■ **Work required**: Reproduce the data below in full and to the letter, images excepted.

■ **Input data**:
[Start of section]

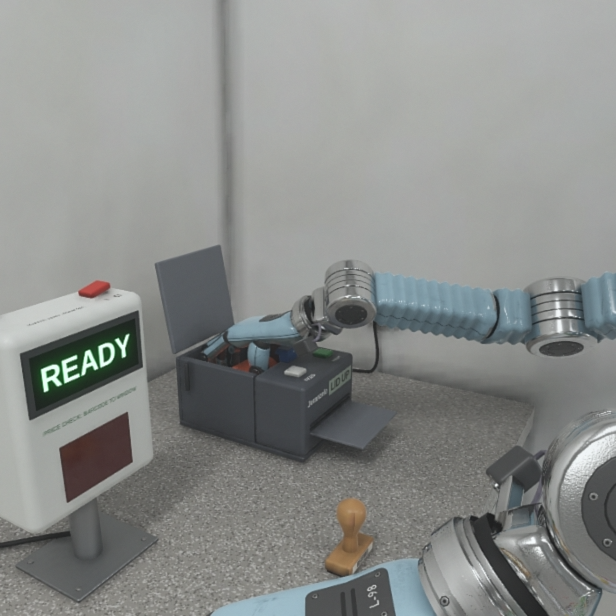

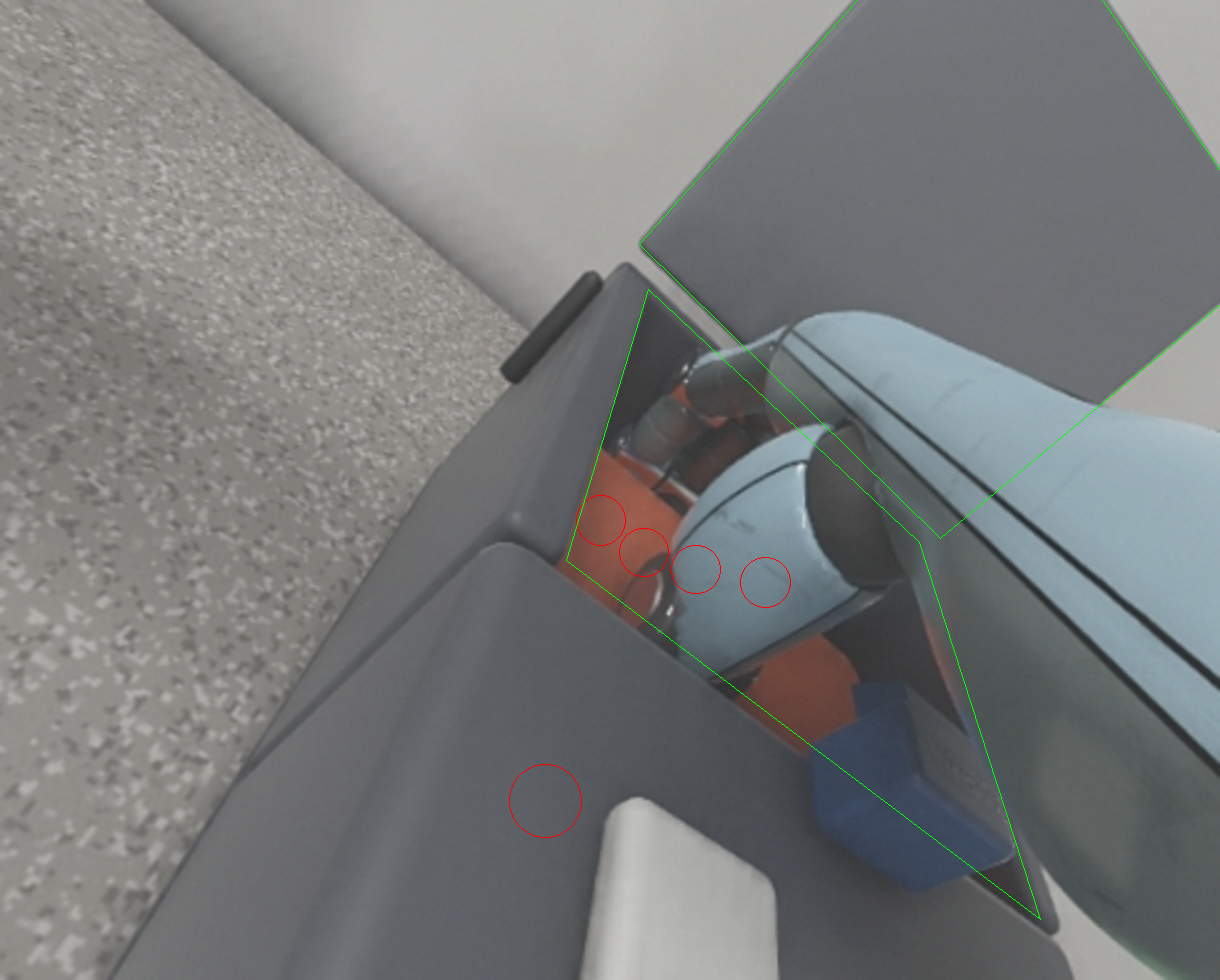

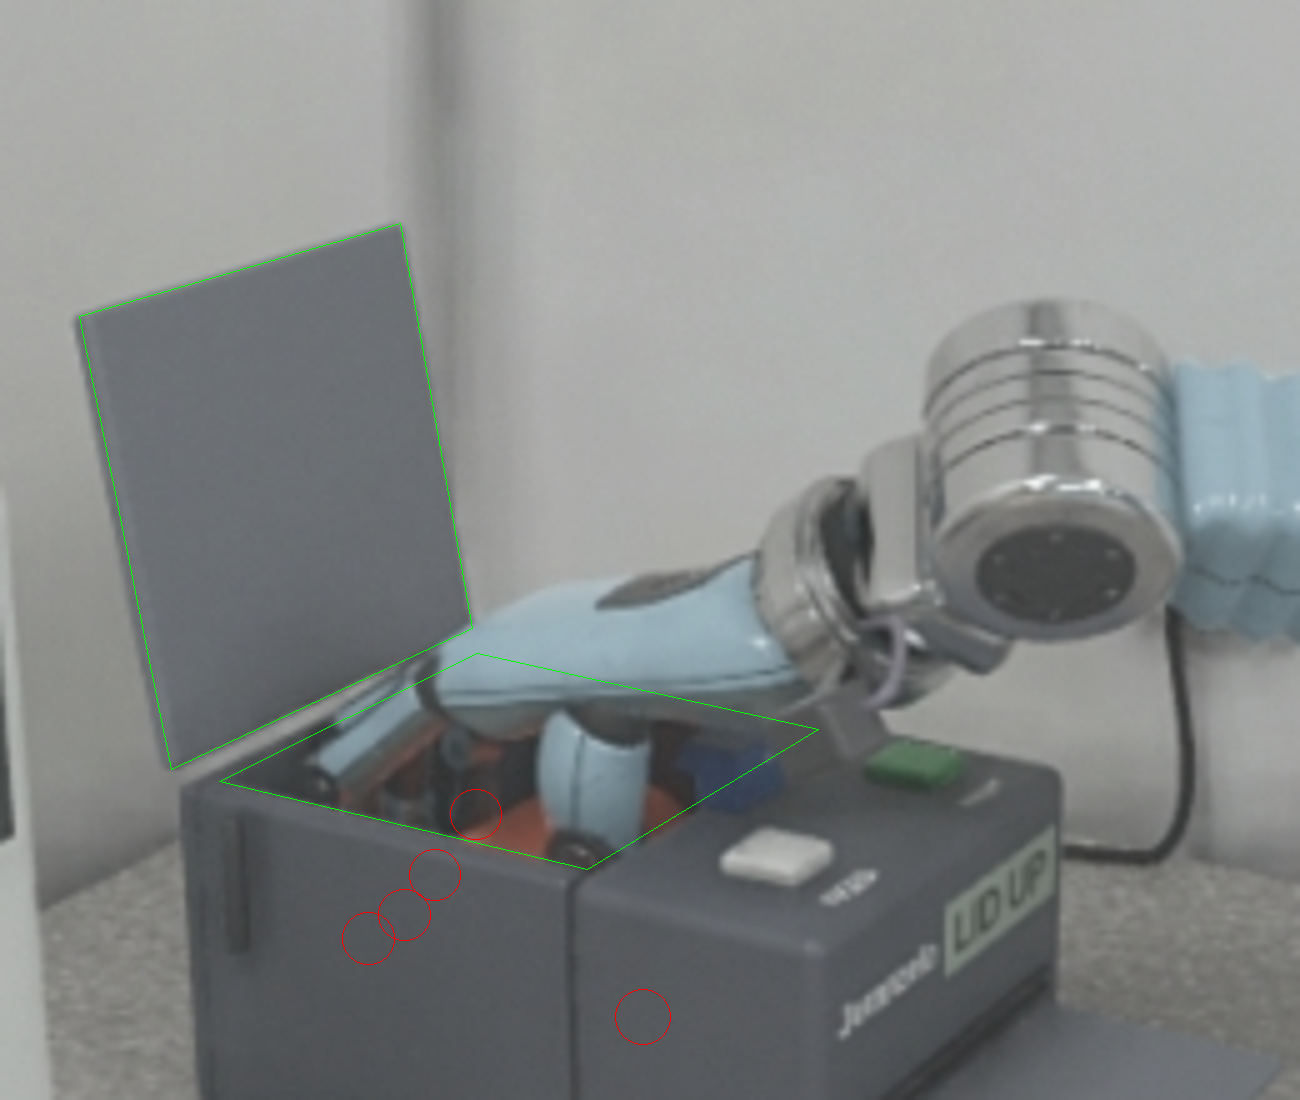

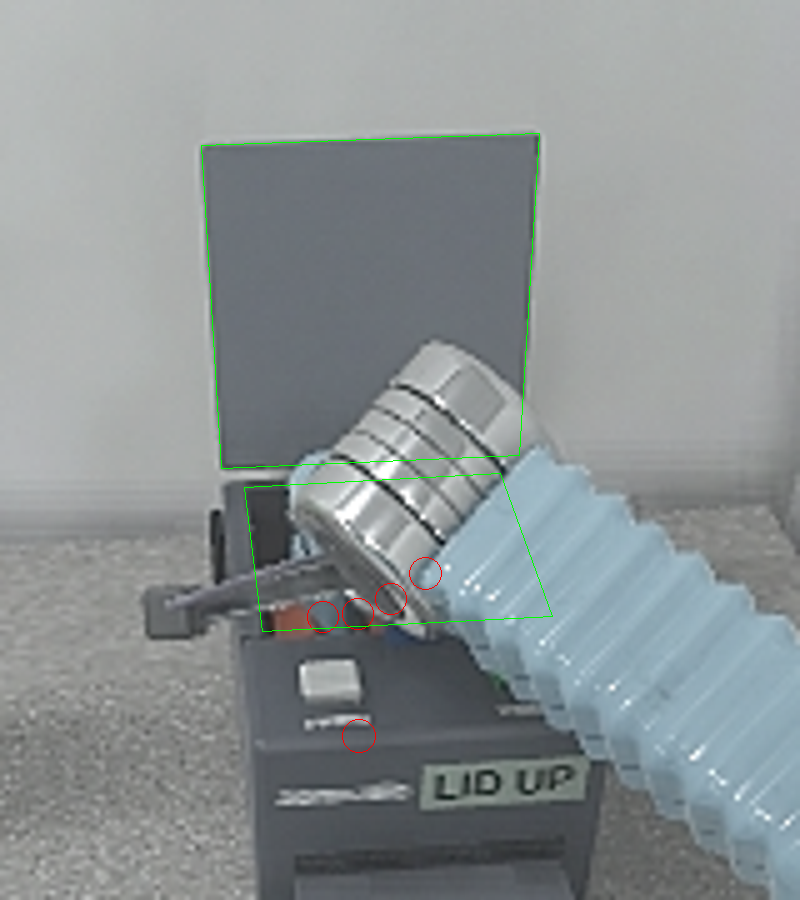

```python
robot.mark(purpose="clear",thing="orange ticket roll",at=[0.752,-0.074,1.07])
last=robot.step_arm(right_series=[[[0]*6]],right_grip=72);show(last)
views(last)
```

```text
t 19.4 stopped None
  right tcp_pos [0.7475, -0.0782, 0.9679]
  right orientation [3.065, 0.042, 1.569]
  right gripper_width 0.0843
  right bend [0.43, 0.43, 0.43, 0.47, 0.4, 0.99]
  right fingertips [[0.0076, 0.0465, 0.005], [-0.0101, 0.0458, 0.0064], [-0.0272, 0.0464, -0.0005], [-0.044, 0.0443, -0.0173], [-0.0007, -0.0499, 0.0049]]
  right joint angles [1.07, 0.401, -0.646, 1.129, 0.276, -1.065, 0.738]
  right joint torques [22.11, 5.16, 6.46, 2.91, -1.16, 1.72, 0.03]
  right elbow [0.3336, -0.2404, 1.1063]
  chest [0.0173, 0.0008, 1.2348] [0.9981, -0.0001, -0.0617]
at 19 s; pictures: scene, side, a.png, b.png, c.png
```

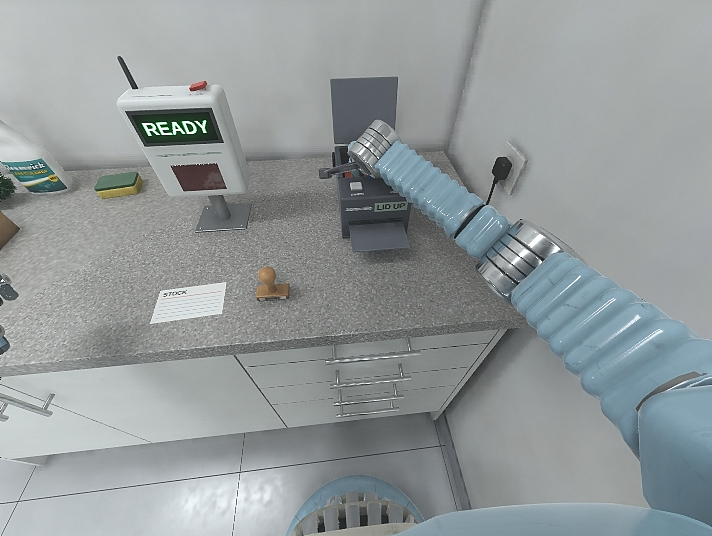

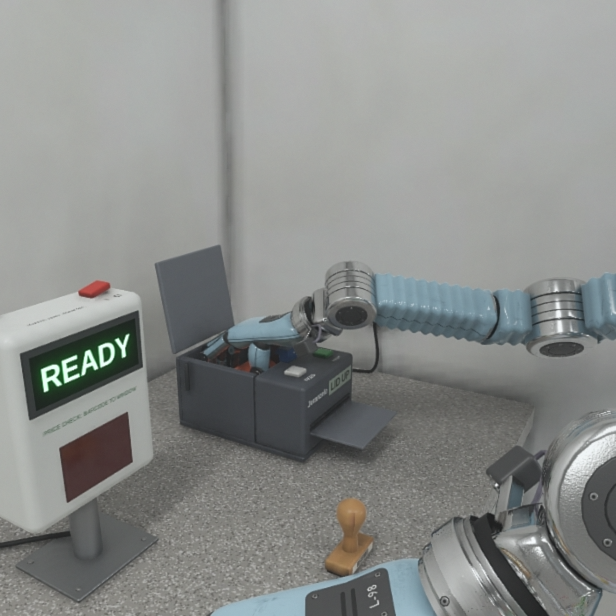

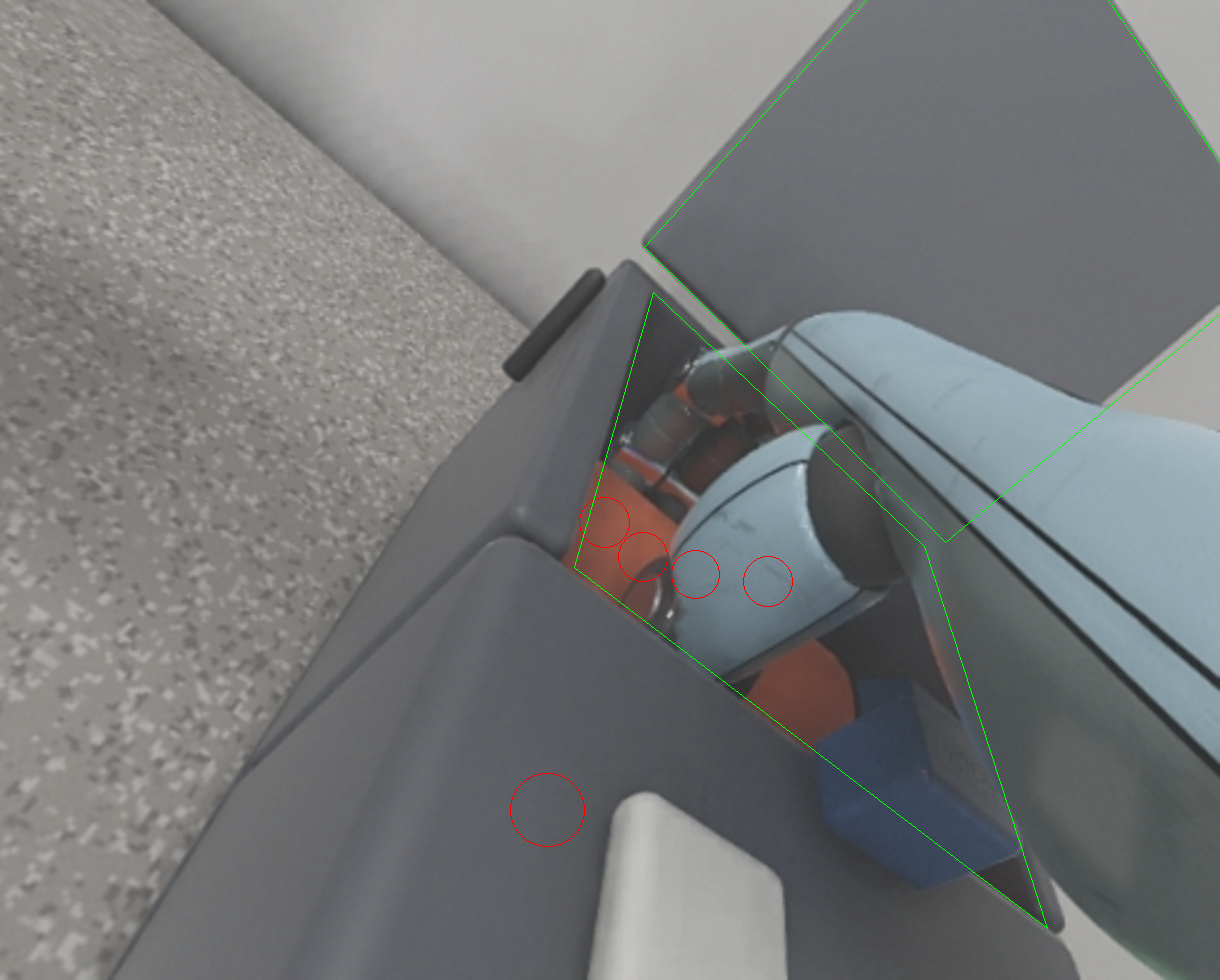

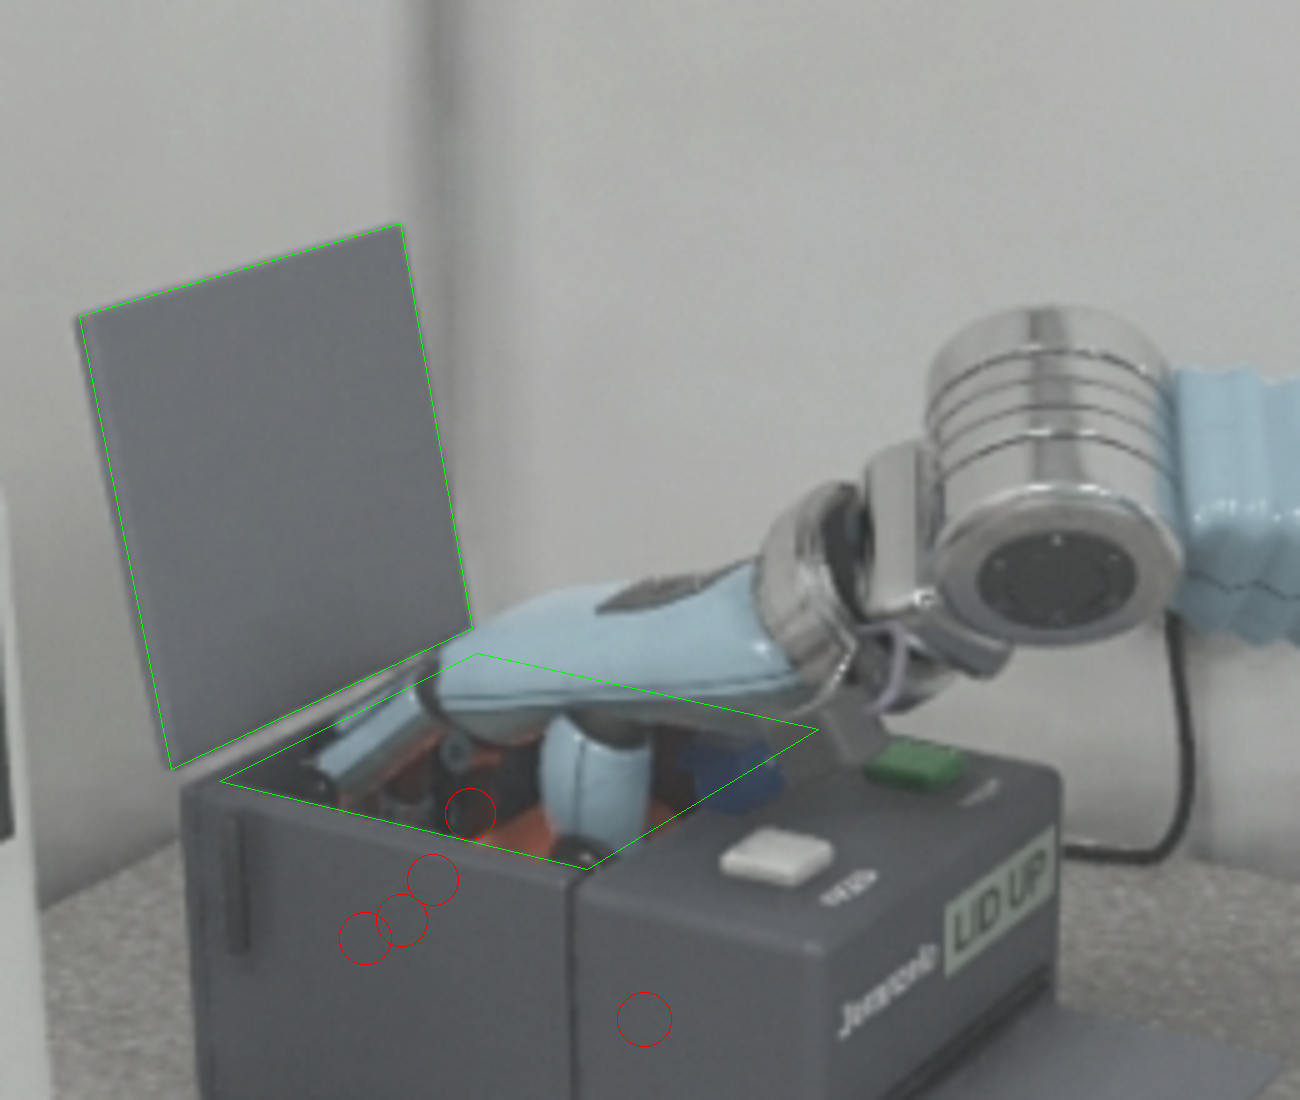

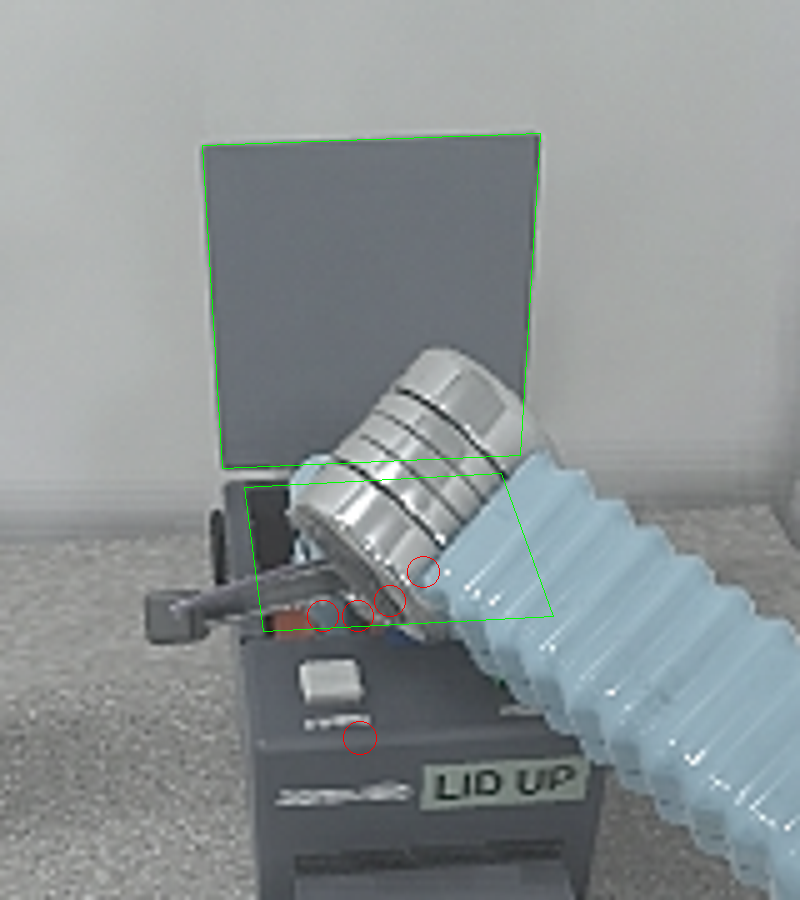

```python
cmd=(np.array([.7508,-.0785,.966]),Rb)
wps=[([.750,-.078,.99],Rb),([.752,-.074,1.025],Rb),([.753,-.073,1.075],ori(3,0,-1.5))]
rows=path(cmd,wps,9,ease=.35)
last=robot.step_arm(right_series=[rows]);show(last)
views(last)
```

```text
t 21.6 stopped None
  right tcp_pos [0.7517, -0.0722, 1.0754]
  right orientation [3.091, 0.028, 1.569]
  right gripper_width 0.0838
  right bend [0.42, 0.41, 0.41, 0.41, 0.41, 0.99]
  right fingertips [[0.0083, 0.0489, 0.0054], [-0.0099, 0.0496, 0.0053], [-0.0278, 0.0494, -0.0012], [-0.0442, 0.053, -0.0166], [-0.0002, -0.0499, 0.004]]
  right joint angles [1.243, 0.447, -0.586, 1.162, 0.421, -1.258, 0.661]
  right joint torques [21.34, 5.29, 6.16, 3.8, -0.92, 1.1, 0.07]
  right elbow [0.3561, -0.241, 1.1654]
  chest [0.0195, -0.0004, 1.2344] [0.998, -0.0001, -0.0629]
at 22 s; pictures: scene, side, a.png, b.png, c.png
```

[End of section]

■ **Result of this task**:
```python
robot.mark(purpose="clear",thing="orange ticket roll",at=[0.752,-0.074,1.07])
last=robot.step_arm(right_series=[[[0]*6]],right_grip=72);show(last)
views(last)
```

```text
t 19.4 stopped None
  right tcp_pos [0.7475, -0.0782, 0.9679]
  right orientation [3.065, 0.042, 1.569]
  right gripper_width 0.0843
  right bend [0.43, 0.43, 0.43, 0.47, 0.4, 0.99]
  right fingertips [[0.0076, 0.0465, 0.005], [-0.0101, 0.0458, 0.0064], [-0.0272, 0.0464, -0.0005], [-0.044, 0.0443, -0.0173], [-0.0007, -0.0499, 0.0049]]
  right joint angles [1.07, 0.401, -0.646, 1.129, 0.276, -1.065, 0.738]
  right joint torques [22.11, 5.16, 6.46, 2.91, -1.16, 1.72, 0.03]
  right elbow [0.3336, -0.2404, 1.1063]
  chest [0.0173, 0.0008, 1.2348] [0.9981, -0.0001, -0.0617]
at 19 s; pictures: scene, side, a.png, b.png, c.png
```






```python
cmd=(np.array([.7508,-.0785,.966]),Rb)
wps=[([.750,-.078,.99],Rb),([.752,-.074,1.025],Rb),([.753,-.073,1.075],ori(3,0,-1.5))]
rows=path(cmd,wps,9,ease=.35)
last=robot.step_arm(right_series=[rows]);show(last)
views(last)
```

```text
t 21.6 stopped None
  right tcp_pos [0.7517, -0.0722, 1.0754]
  right orientation [3.091, 0.028, 1.569]
  right gripper_width 0.0838
  right bend [0.42, 0.41, 0.41, 0.41, 0.41, 0.99]
  right fingertips [[0.0083, 0.0489, 0.0054], [-0.0099, 0.0496, 0.0053], [-0.0278, 0.0494, -0.0012], [-0.0442, 0.053, -0.0166], [-0.0002, -0.0499, 0.004]]
  right joint angles [1.243, 0.447, -0.586, 1.162, 0.421, -1.258, 0.661]
  right joint torques [21.34, 5.29, 6.16, 3.8, -0.92, 1.1, 0.07]
  right elbow [0.3561, -0.241, 1.1654]
  chest [0.0195, -0.0004, 1.2344] [0.998, -0.0001, -0.0629]
at 22 s; pictures: scene, side, a.png, b.png, c.png
```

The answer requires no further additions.